Detailed Introduction to the Functions of Ionic Infrared Thermometers
The infrared thermometer has an ionization chamber, and the artificial radioactive element used in the ionization chamber, Am 241 (Am241), has an intensity of about microcuries. Under normal circumstances, it is in equilibrium with an electric field. When smoke enters the ionization chamber, the positive and negative ions generated by ionization disturb the normal movement of charged particles. Under the effect of the electric field, they move towards the positive and negative electrodes respectively, disrupting the balance between the ionization chambers inside and outside, and causing changes in current and voltage. Ionic infrared thermometer is a device that senses the microcurrent changes of smoke particles through voltage changes caused by ionization chambers equivalent to smoke sensitive resistors. Then the microscopic manifestation is that the addition of equivalent resistance to the ionization chamber leads to an increase in voltage at both ends of the chamber, which is used to determine the smoke situation in the air.
The MTi-15 ion infrared thermometer uses trace amounts of artificial radioactive substance americium-241 internally. Because the thermometer body is covered by a metal shell, radiation will never leak and users can use it with confidence. In addition, its radiation energy only uses 55% of NIS-09C, so countries that have restrictions on the use of radiation energy can also use it with confidence. Moreover, the foot equipment and output characteristics of this thermometer are interchangeable with products from other companies. The MTi-15 source chip uses low radiation energy and appropriately expands the ionization chamber, resulting in a more stable balanced voltage during moisture cleaning, greatly reducing false alarm rates. The MTi-15 ion infrared thermometer is an advanced and reliable thermometer, widely used in various fire alarm systems, with functions far superior to gas sensitive resistance fire alarms.

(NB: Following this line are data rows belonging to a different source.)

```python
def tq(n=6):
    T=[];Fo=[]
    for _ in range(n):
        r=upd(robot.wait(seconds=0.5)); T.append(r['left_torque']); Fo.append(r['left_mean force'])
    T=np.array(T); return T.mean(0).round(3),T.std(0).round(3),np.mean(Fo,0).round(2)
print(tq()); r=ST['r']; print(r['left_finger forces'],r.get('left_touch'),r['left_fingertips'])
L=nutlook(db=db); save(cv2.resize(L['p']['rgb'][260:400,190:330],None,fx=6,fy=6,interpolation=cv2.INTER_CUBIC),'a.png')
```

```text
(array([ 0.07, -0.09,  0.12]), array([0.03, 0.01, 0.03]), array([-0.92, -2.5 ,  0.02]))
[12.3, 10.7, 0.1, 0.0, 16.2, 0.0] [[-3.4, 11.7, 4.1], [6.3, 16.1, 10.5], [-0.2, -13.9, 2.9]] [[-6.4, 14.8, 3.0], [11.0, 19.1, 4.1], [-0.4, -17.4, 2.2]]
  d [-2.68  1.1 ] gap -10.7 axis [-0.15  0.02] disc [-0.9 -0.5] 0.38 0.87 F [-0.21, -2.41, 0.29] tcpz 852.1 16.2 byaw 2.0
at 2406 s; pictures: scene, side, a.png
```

Comparison between photoelectric smoke alarm and ion infrared thermometer:
There is an optical maze inside the photoelectric smoke alarm, which is equipped with an infrared tube. When there is no smoke, the infrared receiving tube cannot receive the infrared light announced by the infrared emitting tube. When smoke enters the optical maze, it undergoes refraction and reflection, and the receiving tube receives the infrared light. The intelligent alarm circuit determines whether the threshold is exceeded, and if it exceeds the threshold, an alarm is announced. Ionic smoke detectors need to be more responsive to small smoke particles and can respond evenly to various types of smoke; The forward facing photoelectric smoke alarm is more responsive to slightly larger smoke particles, but less responsive to gray and black smoke. When a raging fire breaks out, there are more small particles of smoke in the air, while during smoldering, there are slightly larger smoke particles in the air. If a fire breaks out and a lot of fine particles of smoke are released, the ion smoke alarm will sound the alarm first than the photoelectric smoke alarm. These two types of smoke alarms are not very close in time, but the extension of such fires is extremely fast. It is recommended to install ion smoke alarms in such places. After another type of smoldering fire occurs, there are many slightly larger smoke particles, and the photoelectric smoke alarm will sound the alarm first than the ion smoke alarm. This type of place advocates installing photoelectric smoke alarms. If you want to combine the interests of both, you can install both types of smoke alarms in the area where they are needed.